Hemp cultivation in the U.S. all but ceased when the federal government added marijuana to its list of Class I controlled substances back in the ’70s. That changed with the 2014 Farm Bill that allowed limited cultivation through state pilot programs. The 2018 Farm Bill subsequently broke hemp cultivation wide open by making it legal across the country. But now, the USDA seems to think the future of industrial hemp might be at risk.
To find out exactly what’s going on, the USDA will begin a nationwide acreage and production survey in October 2021. The survey will be conducted among growers across the country in hopes of helping the government understand just where the industry stands at this time.
The USDA says survey data will also help them in their efforts to monitor and administer hemp cultivation. For the record, all growers have to be approved by the USDA in order to cultivate hemp. Some of the states have additional regulations of their own.
Fewer Permits Being Issued
So, what has the USDA so concerned? A drop in the number of permits being issued. As you might expect, permit requests exploded immediately following implementation of the 2018 Farm Bill.

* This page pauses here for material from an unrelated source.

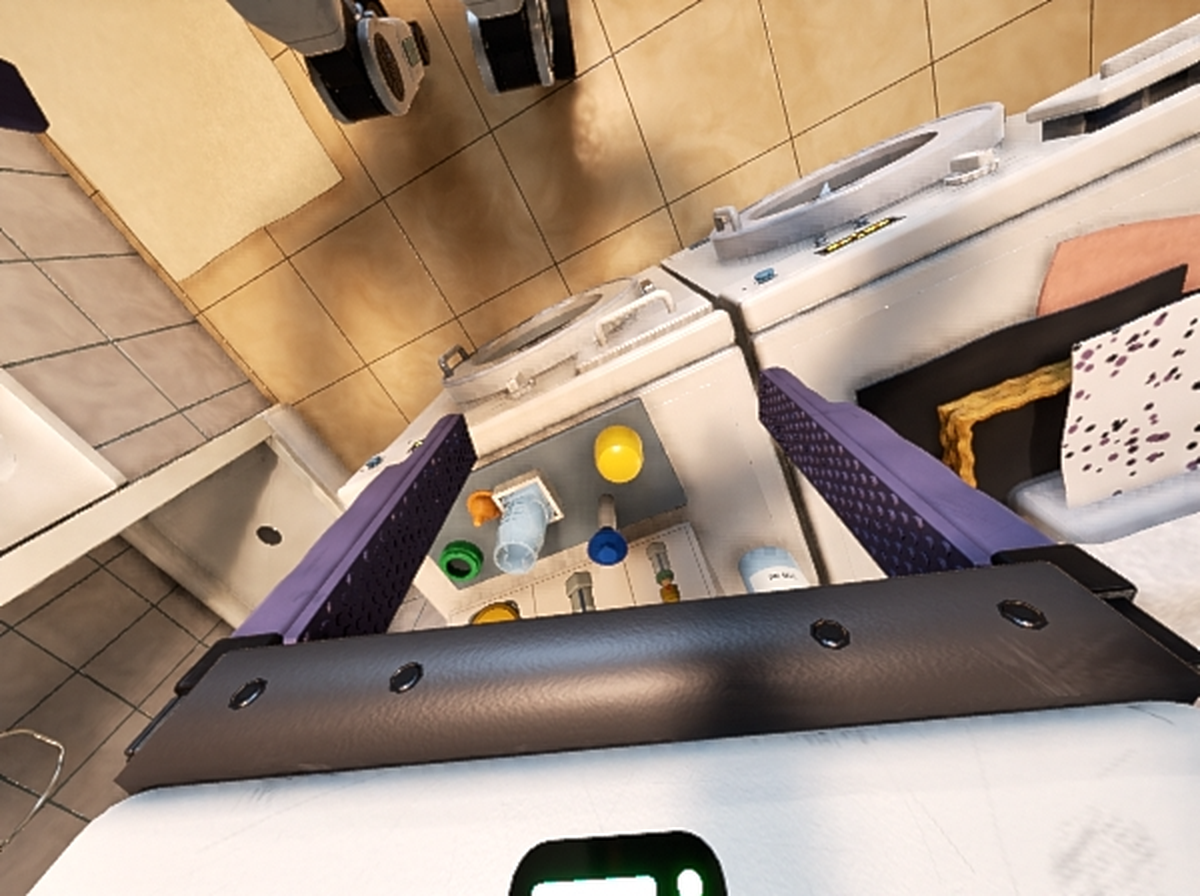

Back then, it seemed like just about every agricultural operation in the country was interested in growing hemp. That is no longer the case. Both Washington and the states have seen a measurable drop in permit applications in recent years.
The drop could just be the natural result of a saturated market. Whenever the government grants approval for something so potentially lucrative, interested parties come out of the woodwork. However, they quickly discover that setting up operations is expensive, time-consuming, and fraught with plenty of potential problems. Attrition begins eliminating some of those players over time.

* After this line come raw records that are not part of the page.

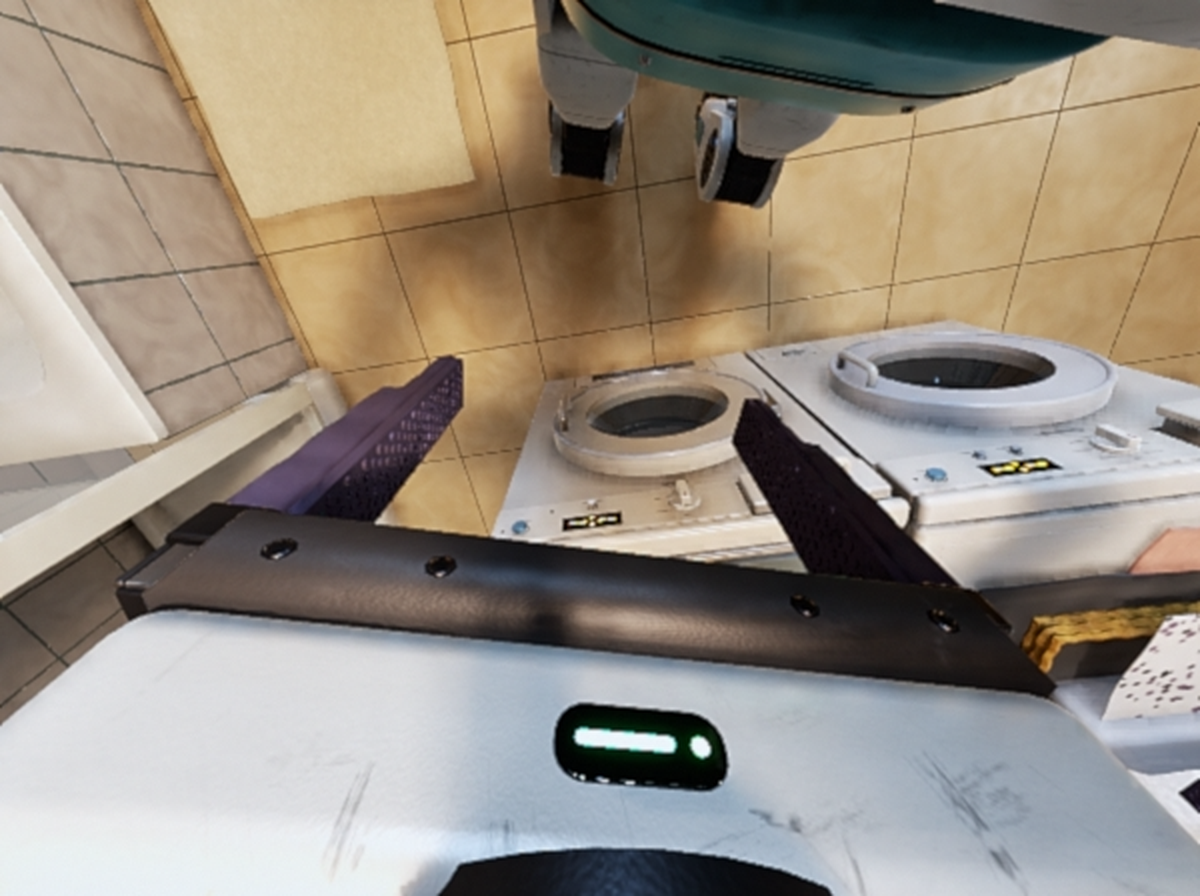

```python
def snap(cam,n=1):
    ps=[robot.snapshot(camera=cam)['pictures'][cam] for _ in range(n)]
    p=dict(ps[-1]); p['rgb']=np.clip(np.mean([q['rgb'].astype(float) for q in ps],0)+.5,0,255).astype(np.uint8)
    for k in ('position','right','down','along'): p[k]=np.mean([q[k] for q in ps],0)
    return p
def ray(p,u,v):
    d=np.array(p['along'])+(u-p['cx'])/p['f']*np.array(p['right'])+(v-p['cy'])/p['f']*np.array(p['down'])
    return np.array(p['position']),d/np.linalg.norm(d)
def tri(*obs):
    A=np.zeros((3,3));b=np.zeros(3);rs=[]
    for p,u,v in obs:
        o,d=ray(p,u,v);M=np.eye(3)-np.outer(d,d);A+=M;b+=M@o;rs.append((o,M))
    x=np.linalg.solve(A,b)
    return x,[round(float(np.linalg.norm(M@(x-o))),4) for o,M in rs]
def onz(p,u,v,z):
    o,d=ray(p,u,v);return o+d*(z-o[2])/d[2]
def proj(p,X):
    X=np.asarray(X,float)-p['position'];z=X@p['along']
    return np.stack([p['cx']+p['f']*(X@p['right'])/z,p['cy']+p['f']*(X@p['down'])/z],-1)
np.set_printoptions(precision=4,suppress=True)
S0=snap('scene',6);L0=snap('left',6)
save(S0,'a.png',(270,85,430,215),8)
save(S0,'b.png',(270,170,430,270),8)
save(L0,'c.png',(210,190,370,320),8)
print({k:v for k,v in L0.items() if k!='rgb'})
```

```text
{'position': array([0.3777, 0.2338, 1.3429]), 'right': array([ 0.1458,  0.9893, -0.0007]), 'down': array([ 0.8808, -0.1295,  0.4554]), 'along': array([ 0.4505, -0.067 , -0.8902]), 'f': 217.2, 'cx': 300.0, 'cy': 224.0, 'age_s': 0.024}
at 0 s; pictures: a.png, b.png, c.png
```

Another potential factor is supply outstripping demand. Prior to the 2018 Farm Bill, manufacturers relying on hemp to make a variety of products imported the plant from elsewhere. Making industrial hemp legal in the U.S. gave them access to cheaper material. Yet the demand for hemp didn’t suddenly spike.
It could be that some growers have discovered that the hemp market isn’t as lucrative as they had anticipated. Some planning to get their permits have changed their minds while others with permits haven’t bothered to renew. If the market isn’t there, continuing to grow hemp is a waste of time.
A Consolidated Market
Part of the USDA’s research is intended to help regulators understand whether or not industrial hemp will eventually become a consolidated market. If it does, Houston-based CedarStoneIndustry would not be surprised. As a manufacturer of marijuana processing and CBD extraction equipment, they say that limited financial resources is the biggest hurdle for small growing operations.

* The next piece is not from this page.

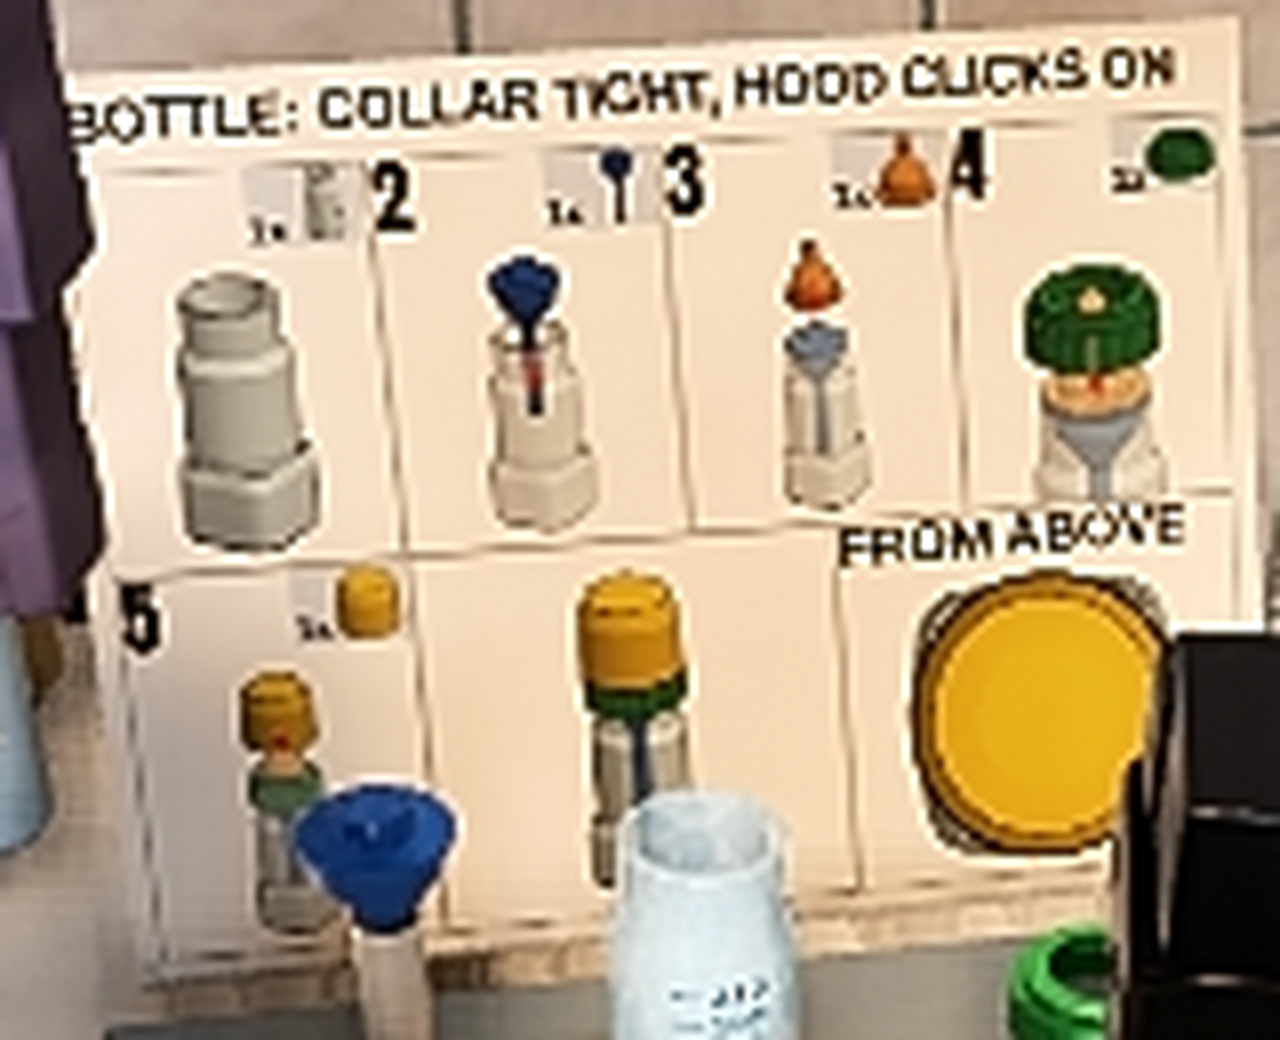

Growers and processors alike have to invest a tremendous amount of money just to get up and running. It could take several years of highly successful crops to recover the investment. A failed crop or two over the first five years could make an operation inviable.
If USDA speculation is correct, hemp cultivation may be consolidated under a small number of corporate players a few years from now. Local growing operations with limited resources may not be able to compete with much larger, corporate enterprises. We are already seeing hints of it in states that allow recreational marijuana.
USDA hemp acreage and production surveys begin going out in October 2021. It will be interesting to see the data they produce. Hemp will continue to be a profitable crop in this country for the foreseeable future. The question is who will grow it.